Gut chemosensing mechanisms

Abstract

The enteroendocrine system is the primary sensor of ingested nutrients and is responsible for secreting an array of gut hormones, which modulate multiple physiological responses including gastrointestinal motility and secretion, glucose homeostasis, and appetite. This Review provides an up-to-date synopsis of the molecular mechanisms underlying enteroendocrine nutrient sensing and highlights our current understanding of the neuro-hormonal regulation of gut hormone secretion, including the interaction between the enteroendocrine system and the enteric nervous system.
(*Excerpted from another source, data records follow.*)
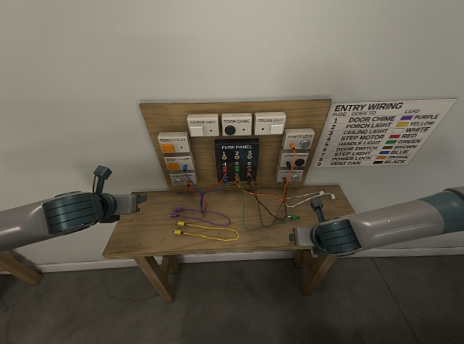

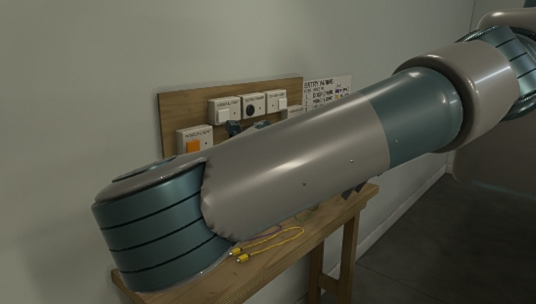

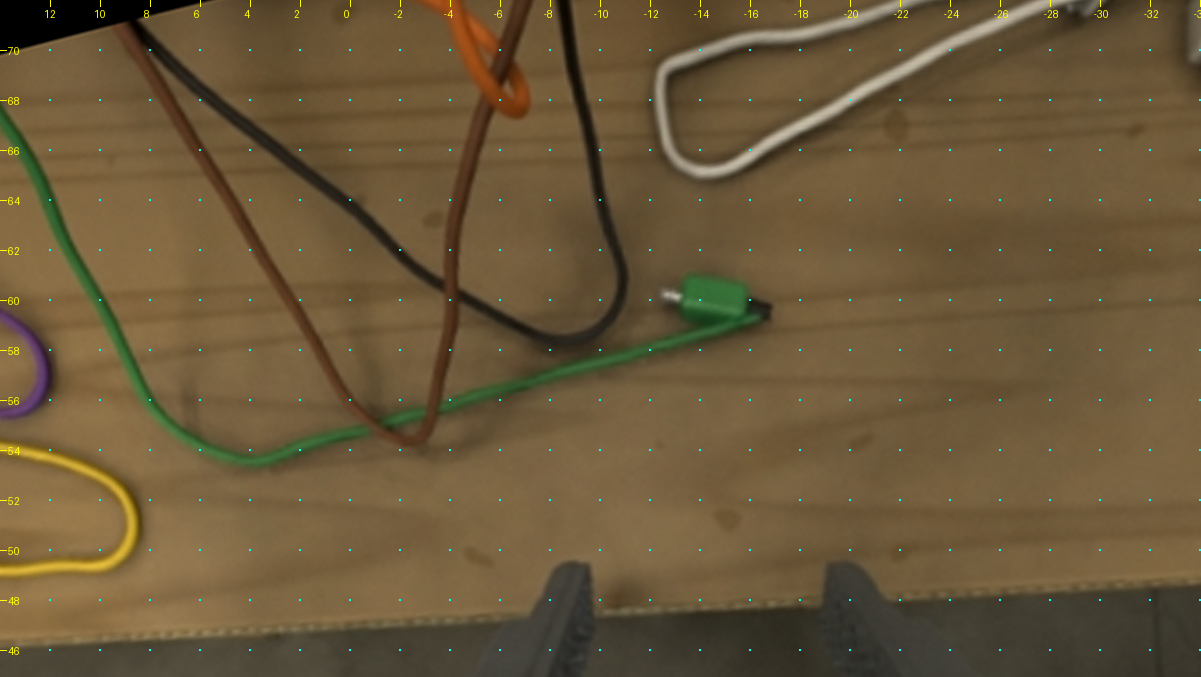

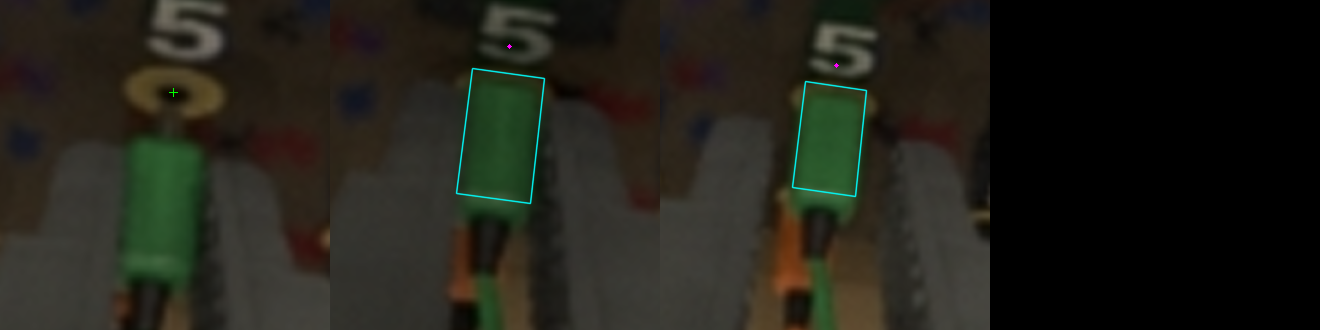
It is hoped that a deeper understanding of how these systems collectively regulate postprandial physiology will further facilitate the development of novel therapeutic strategies.

Figure 3. Neuroendocrine crosstalk in the gut.

The secretion of gut hormones from EECs is stimulated by the sensing of luminal factors (i), (e.g., nutrients, bile acids, microbial products) predominantly via apical GPRCs (G_q/G_s) and transporters. Gut hormones secreted into the subepithelial space mediate their local and systemic effects via a number of signaling pathways. These include absorption into the circulation to act in the classical (ii) endocrine manner; (iii) paracrine signaling involving activation of surface receptors (e.g. NPY1R on enterocytes; SSTR5 on L cells; immunoglobulin-like domain containing receptor 1 [ILDR1] on I cells) on the basolateral surface of neighboring enterocytes and/or other EECs (iv); and activation of GPCRs (e.g. GLP1R, NPY2R, CCK1R) on vagal afferents (v) to relay information centrally, or on enteric neurons to modulate intestinal function. Enteric neurons are also capable of sensing certain absorbed nutrients directly (vi). For example, subsets of enteric neurons express the SCFA receptor FFAR3. In turn, the ENS fine-tunes the function of EECs (vii), as evident from their expression of a number of neuropeptide receptors (e.g., galanin receptor [GALR1], bombesin receptors [BB2R], vasoactive intestinal peptide receptor 1 [VPAC1R]).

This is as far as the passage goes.